Why does this while loop run after the condition is met?

Question

When I do a regular while loop like this

int x = 0;

while (x < 2) {
      System.out.println(x);
      x = x + 1;
}

it prints

0
1

but this second while loop runs one more time after the condition is met.

class Hobbits {
String name;

public static void main(String [] args) {

    Hobbits [] which = new Hobbits[3];

    int number = -1;

    while (number < 2) {

        number = number + 1;

        which[number] = new Hobbits();

        which[number].name = "bilbo";

        if (number == 1) {
            which[number].name = "frodo";
        }

        if (number == 2) {
            which[number].name = "sam";
        }

        System.out.print(which[number].name + " is a ");
        System.out.println("good Hobbit name");

    }
}
}

so the result is

bilbo is a good Hobbit name
frodo is a good Hobbit name
sam is a good Hobbit name

shouldn't it stop printing at "frodo is a good Hobbit name"
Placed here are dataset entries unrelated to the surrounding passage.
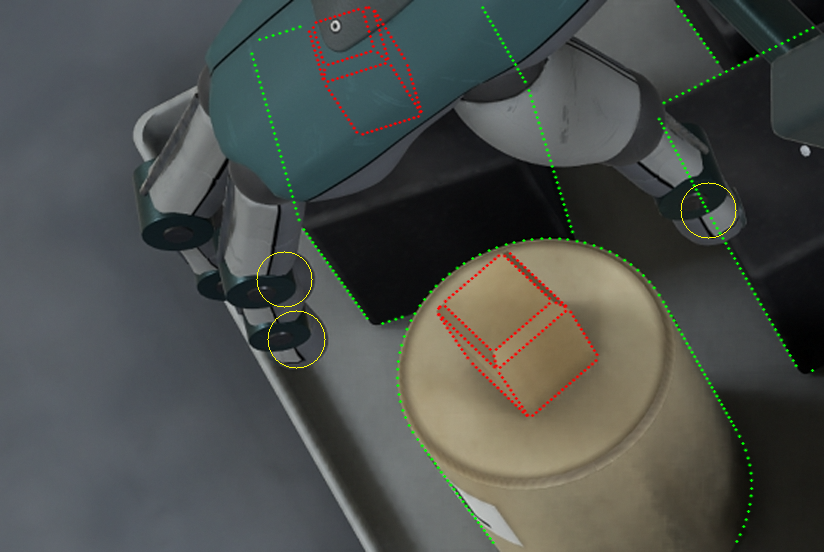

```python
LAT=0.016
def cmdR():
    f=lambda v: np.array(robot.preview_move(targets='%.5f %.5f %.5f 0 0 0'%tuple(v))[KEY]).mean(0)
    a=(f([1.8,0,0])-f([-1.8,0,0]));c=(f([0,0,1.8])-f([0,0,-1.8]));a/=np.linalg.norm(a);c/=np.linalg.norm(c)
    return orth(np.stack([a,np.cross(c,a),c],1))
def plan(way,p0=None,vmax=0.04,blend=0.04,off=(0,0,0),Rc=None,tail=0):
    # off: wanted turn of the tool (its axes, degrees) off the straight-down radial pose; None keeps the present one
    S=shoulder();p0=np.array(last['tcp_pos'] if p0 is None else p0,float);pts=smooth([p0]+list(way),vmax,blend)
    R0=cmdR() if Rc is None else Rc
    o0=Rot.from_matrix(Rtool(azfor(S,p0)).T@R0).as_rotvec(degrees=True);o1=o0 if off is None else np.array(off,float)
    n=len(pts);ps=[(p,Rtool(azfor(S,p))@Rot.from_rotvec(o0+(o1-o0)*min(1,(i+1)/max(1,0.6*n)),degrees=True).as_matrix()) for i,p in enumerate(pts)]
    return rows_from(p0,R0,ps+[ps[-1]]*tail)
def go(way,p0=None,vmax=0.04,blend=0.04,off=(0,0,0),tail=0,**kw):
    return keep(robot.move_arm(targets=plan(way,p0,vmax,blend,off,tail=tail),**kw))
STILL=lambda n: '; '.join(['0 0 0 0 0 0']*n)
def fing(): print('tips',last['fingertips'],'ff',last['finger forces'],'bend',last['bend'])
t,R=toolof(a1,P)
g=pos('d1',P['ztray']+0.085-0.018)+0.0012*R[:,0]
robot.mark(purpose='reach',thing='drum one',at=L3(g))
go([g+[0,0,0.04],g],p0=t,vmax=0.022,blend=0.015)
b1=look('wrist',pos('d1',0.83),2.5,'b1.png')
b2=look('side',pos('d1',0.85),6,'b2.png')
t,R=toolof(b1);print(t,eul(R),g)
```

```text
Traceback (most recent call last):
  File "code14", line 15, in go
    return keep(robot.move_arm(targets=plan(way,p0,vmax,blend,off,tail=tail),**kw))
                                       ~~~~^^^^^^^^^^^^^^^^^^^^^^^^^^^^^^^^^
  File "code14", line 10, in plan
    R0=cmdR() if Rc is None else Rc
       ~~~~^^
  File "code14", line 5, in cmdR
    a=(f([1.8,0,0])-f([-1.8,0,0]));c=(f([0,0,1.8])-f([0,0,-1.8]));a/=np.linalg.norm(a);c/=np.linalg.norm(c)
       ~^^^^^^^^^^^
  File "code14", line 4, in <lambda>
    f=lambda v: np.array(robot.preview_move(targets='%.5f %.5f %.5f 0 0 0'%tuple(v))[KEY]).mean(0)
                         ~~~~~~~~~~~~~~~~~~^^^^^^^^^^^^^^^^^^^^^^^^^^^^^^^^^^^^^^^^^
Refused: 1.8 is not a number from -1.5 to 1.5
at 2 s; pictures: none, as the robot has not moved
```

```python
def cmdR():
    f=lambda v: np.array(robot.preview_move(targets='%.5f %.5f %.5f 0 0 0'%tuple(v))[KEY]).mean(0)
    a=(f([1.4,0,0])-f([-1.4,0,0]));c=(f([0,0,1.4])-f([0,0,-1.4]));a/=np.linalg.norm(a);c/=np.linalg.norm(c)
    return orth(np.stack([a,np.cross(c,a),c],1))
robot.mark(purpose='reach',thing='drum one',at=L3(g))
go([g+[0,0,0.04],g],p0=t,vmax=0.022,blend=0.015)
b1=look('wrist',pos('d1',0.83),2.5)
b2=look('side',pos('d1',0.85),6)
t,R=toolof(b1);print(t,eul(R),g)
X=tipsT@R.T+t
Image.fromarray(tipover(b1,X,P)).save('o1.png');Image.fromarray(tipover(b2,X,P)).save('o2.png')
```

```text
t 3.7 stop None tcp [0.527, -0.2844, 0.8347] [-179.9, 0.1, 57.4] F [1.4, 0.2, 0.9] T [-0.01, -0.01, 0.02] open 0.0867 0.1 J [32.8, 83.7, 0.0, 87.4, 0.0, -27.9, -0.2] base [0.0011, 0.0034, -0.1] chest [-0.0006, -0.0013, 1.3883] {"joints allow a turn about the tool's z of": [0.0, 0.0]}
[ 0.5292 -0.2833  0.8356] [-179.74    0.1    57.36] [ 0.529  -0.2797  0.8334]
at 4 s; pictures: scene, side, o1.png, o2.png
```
I set the condition for x < 2 so how does "sam" print if the while loop was supposed to stop at x == 1?

Edit: ohhh I get it now lol I was thinking like the increment was at the end of the code and the start was 0

Answer 1

There's nothing wrong in that behaviour. You set number = -1 and then you do a loop that will iterate while number < 2. So, -1, 0 and 1. Three iterations. What's the problem? Let's do a simple trace:

number = -1
(-1 < 2)? Yes. Execute code inside while.
number = number + 1 (0)
(0 < 2)? Yes. Execute code inside while.
number = number + 1 (1)
(1 < 2)? Yes. Execute code inside while.
number = number + 1 (2)
(2 < 2)? No. Continue with the next instruction after the while block.

Answer 2

Because you have 3 iterations that are true:

• -1 < 2 == true
• 0 < 2 == true
• 1 < 2 == true
• 2 < 2 == false

Cheers

Answer 3

I will try to trace through it for you.

First case this is what happens.

x = 0
is 0 < 2? yes
print 0
0 <- 0 + 1   // here it becomes 1

is 1 < 2? yes
print 1
1 <- 1 + 1  // here it becomes 2

is 2 < 2? no

exit program

second loop works a bit more like this

number = -1
is number < 2? yes
number <- -1 + 1    // here it becomes 0
make hobbit "bilbo" at index 0
0 does not equal either 1 or 2
print hobbit at index 0 who is "bilbo"

is 0 < 2? yes
0 <- 0 + 1    // here it becomes 1
number equals 1 so make "frodo" at index 1
print hobbit at index 1 who is "frodo"

is 1 < 2? yes
1 <- 1 + 1  // becomes 2
number equals 2 so make "sam" at index 2
print hobbit at index 2 who is "sam"

is 2 < 2? no
end program

Answer 4

you can solve this easily with replace

int number = -1;

to

int number = 0;

Because! -1 + 1 = 0;

Answer 5

Here's your test case more closely matching your code:

class Test {
  public static void main(String[] args) {
    int x = -1;

    while (x < 2) {
      x = x + 1;
      System.out.println(x);
    }
  }
}

It does indeed print:

$ java Test
0
1
2

Your loop is not designed to stop when number is 2, it's designed to stop before the next iteration if the number is 2. Since you increment number early on in the loop, it will continue with that value until it's time to choose whether to iterate again.

• Before the first iteration, number = -1 which is <2 so it should iterate.

• Before the second iteration, number = 0, which is <2 so iterate.

• Before the third iteration, number = 1, which is <2 so iterate.

• Before the fourh iteration, number = 2, which is NOT <2 so stop.

You therefore get 3 iterations.

Your original test case had the right idea -- it's better to increment as the last step in the loop. That way, you start at 0 instead of -1, and you stop the loop based on the new value rather than the previous value.